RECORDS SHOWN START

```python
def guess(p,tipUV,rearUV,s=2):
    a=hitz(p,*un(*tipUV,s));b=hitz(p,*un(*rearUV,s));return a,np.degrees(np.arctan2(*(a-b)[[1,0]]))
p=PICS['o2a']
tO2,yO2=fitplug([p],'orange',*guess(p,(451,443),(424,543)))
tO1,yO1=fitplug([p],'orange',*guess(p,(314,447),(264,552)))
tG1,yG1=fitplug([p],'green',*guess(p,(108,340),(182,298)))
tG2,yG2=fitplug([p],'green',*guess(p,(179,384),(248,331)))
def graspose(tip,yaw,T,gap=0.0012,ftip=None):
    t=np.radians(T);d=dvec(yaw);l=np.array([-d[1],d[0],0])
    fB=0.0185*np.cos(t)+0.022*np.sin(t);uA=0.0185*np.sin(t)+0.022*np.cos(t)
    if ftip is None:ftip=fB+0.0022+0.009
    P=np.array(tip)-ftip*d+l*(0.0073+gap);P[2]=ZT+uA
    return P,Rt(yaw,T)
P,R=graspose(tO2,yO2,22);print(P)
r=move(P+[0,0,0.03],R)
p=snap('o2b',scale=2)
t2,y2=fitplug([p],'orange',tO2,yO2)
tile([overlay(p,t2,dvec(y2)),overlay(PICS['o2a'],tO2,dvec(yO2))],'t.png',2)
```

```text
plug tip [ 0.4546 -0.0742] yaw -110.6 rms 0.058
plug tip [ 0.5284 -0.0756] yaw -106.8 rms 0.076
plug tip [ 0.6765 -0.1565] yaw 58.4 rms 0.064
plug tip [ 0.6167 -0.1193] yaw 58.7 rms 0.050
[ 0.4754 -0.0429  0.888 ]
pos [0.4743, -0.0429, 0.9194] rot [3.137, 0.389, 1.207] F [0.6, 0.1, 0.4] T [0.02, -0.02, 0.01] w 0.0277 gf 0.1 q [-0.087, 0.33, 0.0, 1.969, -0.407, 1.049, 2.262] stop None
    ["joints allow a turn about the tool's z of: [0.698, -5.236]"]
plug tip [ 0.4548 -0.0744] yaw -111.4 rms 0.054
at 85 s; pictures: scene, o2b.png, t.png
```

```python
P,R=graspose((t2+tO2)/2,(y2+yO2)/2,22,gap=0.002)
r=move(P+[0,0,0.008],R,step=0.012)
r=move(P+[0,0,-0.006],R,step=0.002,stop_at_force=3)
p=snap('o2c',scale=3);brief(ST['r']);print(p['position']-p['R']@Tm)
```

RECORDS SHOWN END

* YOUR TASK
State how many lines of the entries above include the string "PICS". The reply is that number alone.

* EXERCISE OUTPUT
2